I'm glad you have this board to get some of your feelings out without having to worry about people thinking you are crazy. We know you are not. A couple other pieces of advice. Resist the temptation to check/test yourself looking for reassurance. I have done this too and from experience I can tell you that any reassurances are short lived and this checking usually leads to more anxiety because you will inevitably notice something and that something could be real but is probably insignificant or you may not be able to perceive it in the proper perspective because of your state of mind. I try to take the approach of letting new symptoms come looking for me. If they aren't undeniably obvious and in my face so I can't ignore them to do what I want to do when excerting all my effort and concentration, I am not going to give them much mental analysis. I'll let a doctor do that if and when I see one. I have found that looking for things and focusing on non-obvious problems leads to nothing good. Living in constant extreme fear has got to be just as bad as really having a serious physical health problem or at least it feels that way to me. So I need to do what I can to control what I can and I do have some control over my thoughts. Again, these are things I try to do and am only partially successful but at least I have a well thought out approach that will help me move in the right direction rather than spiraling downward. Write whenever you need to.Krackersones
 
Your symptoms are very typical of BFS, they are conistent with mine. Also, if it is ALS that you are fearing, it is extremely rare, and top of that, it is almost unheard of in an 18 year old, this is all good news in regard to ALS.
 
You asked if Alprazolam (a benzodiazepine) could be causing this.I am an "old time twitcher," have twitched since 2003. No, it is not ALS or anything harmful.
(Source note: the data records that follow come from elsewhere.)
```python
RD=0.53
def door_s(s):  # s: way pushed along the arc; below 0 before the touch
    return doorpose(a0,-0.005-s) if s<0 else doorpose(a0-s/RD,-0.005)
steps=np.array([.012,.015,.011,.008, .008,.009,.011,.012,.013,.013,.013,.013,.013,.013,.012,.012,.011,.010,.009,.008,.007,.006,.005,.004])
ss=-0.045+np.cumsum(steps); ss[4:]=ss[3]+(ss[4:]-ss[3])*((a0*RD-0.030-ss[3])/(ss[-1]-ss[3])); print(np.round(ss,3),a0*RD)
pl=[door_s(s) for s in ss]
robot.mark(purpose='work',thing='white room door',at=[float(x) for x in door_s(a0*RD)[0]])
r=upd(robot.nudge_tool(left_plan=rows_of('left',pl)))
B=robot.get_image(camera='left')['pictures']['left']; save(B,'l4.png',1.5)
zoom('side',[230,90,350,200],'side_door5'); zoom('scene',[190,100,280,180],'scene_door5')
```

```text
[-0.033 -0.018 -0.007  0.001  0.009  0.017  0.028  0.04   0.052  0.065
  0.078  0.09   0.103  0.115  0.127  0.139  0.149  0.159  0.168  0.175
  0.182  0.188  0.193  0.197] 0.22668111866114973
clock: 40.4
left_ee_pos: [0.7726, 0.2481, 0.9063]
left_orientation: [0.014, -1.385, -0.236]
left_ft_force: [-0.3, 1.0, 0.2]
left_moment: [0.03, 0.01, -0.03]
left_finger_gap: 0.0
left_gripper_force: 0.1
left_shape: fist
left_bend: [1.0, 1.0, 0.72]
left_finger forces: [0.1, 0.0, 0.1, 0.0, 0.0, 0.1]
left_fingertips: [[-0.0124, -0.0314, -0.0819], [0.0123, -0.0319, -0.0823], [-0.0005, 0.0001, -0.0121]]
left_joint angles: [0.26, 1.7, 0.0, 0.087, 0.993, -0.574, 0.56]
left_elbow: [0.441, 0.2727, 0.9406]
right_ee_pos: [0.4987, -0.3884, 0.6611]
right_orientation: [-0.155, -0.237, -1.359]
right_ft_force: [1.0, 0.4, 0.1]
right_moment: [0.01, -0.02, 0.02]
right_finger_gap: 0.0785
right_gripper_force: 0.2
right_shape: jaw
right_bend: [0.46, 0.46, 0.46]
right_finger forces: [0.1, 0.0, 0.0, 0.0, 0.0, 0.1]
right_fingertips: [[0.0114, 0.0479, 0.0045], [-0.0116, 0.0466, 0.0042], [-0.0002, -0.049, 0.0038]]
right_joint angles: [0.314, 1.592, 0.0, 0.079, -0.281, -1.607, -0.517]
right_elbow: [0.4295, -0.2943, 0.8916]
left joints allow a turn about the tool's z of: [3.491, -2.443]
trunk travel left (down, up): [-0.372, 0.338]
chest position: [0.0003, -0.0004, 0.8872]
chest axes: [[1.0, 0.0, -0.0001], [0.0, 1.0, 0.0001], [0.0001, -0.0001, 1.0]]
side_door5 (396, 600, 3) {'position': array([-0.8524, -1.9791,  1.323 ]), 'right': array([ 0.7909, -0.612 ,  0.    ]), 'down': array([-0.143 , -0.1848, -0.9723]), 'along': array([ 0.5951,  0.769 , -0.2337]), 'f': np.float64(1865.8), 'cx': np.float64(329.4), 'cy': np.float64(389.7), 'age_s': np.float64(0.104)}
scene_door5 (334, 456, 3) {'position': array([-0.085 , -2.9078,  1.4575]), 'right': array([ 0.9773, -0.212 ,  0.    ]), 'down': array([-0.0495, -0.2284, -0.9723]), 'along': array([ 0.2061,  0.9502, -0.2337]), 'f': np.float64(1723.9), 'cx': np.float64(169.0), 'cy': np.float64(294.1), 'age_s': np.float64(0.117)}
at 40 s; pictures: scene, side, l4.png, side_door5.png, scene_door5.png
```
Yes, Alprazolam can cause it.Please visit .Even if you're taking your Alprazolam regularly, there is a phenomenon known as "tolerance withdrawal," and paradoxical side effects with long term and/or regular use, with Fasciculations being one of the more tolerable symptoms.Basically, the Alprazolam begins to do the opposite of what it's intended to do (Benzodiazepines control GABA in the brain, which is an acid that controls muscle activity, nerve responses, sleep, anxiety and memory).Remarkably, you can have a withdrawal phenomenon from benzodiazepines from even taking very small doses for only a few days at a time.Your doctor will not tell you this information. Most of them are not yet aware of it.
 
Since the issue of cholesterol meds were brought up, I thought I would add that the neuro who did my last emg asked me if I took meds for cholesterol. I said no but why. He said they can cause fasciculations.